In this paper, Korea's first geostationary Communication, Ocean and Meteorological Satellte(COMS) program is introduced. COMS program is one of the Korea National Space Programs to develop and operate a pure civilian satellite of practical-use for the compound missions of meteorological observation and ocean monitoring, and space test of experimentally developed communication payload on the geostationary orbit. The target launch of COMS is scheduled at the end of 2008. COMS program is international cooperation program between KARI and ASTRIUM SAS and funded by Korean Government. COMS satellite is a hybrid satellite in the geostationary orbit, which accommodates multiple payloads of MI(Meteorological Imager), GOCI(Geostationary Ocean Color Imager), and the Ka band Satellite Communication Payload into a single spacecraft platform.
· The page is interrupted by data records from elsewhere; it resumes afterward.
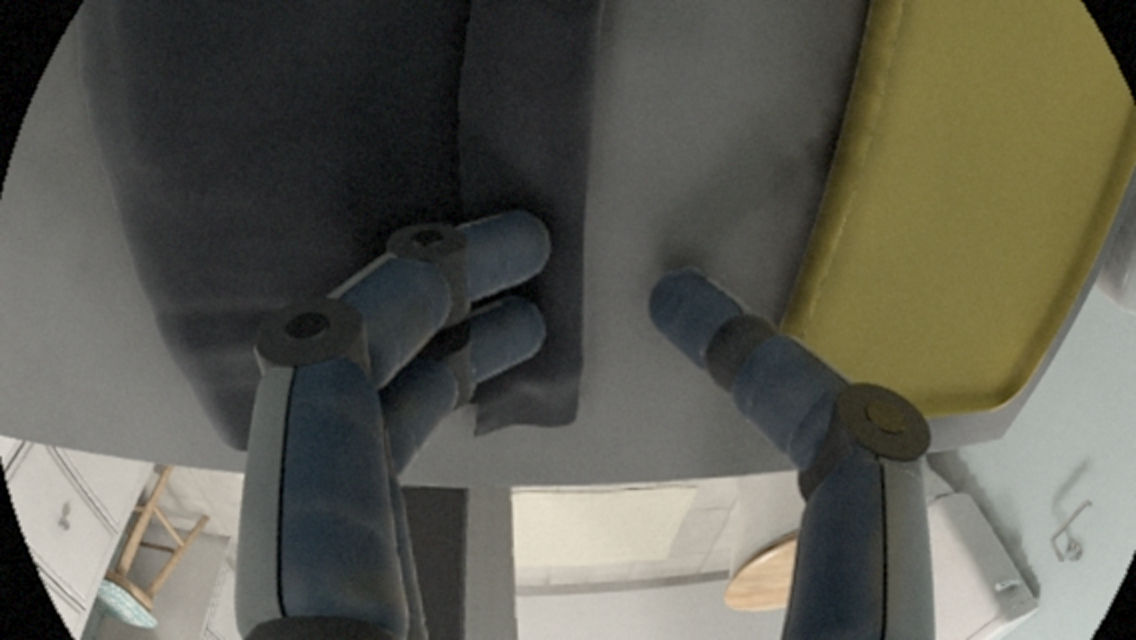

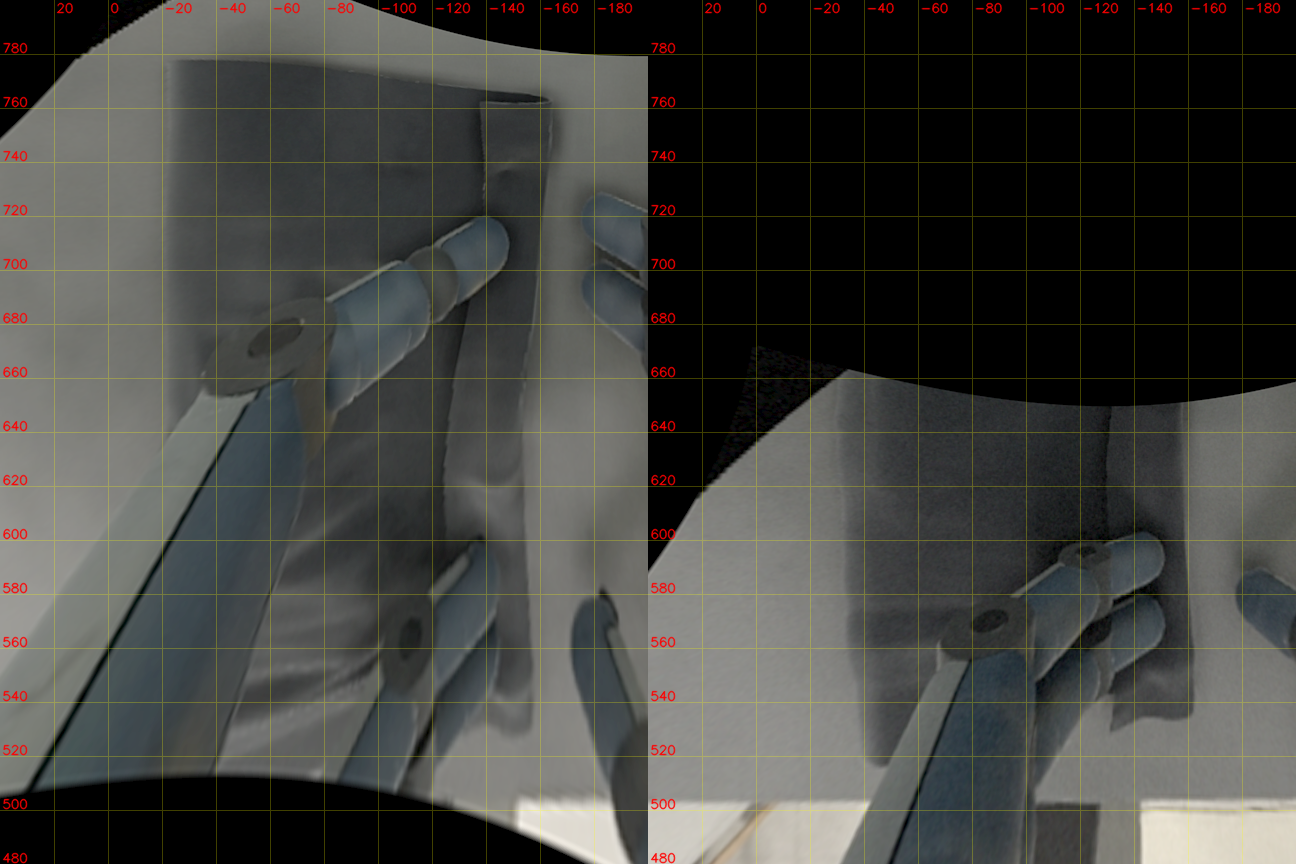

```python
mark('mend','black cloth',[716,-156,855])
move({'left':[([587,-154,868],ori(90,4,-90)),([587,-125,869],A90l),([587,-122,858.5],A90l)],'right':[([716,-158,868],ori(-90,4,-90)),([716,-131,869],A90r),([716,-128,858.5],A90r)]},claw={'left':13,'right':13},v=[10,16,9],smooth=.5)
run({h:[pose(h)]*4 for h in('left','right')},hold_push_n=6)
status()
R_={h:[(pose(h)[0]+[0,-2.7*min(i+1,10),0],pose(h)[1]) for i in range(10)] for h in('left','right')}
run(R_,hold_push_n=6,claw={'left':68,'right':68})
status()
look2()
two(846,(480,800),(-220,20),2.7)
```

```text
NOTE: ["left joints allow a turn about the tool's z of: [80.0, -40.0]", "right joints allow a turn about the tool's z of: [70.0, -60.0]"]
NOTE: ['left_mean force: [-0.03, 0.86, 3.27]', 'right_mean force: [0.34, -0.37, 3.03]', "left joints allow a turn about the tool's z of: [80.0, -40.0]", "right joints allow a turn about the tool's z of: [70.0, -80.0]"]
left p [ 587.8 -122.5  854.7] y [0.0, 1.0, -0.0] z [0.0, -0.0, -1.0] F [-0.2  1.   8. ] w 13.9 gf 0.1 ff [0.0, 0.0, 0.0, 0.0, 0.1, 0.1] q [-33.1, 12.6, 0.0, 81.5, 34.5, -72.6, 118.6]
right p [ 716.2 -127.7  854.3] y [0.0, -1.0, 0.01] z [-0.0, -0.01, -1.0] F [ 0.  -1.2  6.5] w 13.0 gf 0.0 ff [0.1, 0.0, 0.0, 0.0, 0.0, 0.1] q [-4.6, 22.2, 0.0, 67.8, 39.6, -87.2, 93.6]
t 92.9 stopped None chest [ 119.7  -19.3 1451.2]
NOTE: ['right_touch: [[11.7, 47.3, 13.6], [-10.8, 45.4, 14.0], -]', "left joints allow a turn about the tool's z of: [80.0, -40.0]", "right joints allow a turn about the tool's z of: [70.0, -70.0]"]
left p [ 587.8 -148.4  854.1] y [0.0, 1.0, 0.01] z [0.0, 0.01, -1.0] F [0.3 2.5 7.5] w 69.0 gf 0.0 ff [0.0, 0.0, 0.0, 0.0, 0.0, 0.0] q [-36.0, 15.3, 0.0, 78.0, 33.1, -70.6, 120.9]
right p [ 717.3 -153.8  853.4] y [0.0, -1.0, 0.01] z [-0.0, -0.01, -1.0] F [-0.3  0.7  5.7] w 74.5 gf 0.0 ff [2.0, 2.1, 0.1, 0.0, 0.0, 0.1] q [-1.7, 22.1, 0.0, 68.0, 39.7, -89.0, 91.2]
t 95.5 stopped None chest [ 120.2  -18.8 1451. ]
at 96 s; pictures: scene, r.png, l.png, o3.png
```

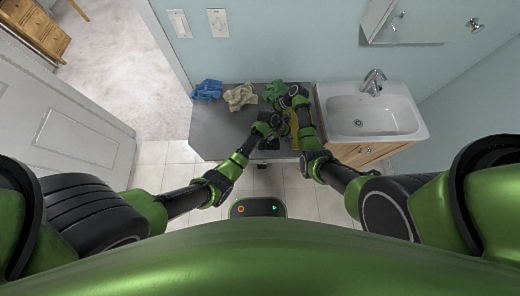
The MI mission is to continuously extract meteorological products with high resolution and multi-spectral imager, to detect special weather such as storm, flood, yellow sand, and to extract data on long-term change of sea surface temperature and cloud. The GOCI mission aims at monitoring of marine environments around Korean peninsula, production of fishery information (Chlorophyll, etc.), and monitoring of long-term/short-term change of marine ecosystem. The goals of the Ka band satellite communication mission are to in-orbit verify the performances of advanced communication technologies and to experiment wide-band multi-media communication service mandatory.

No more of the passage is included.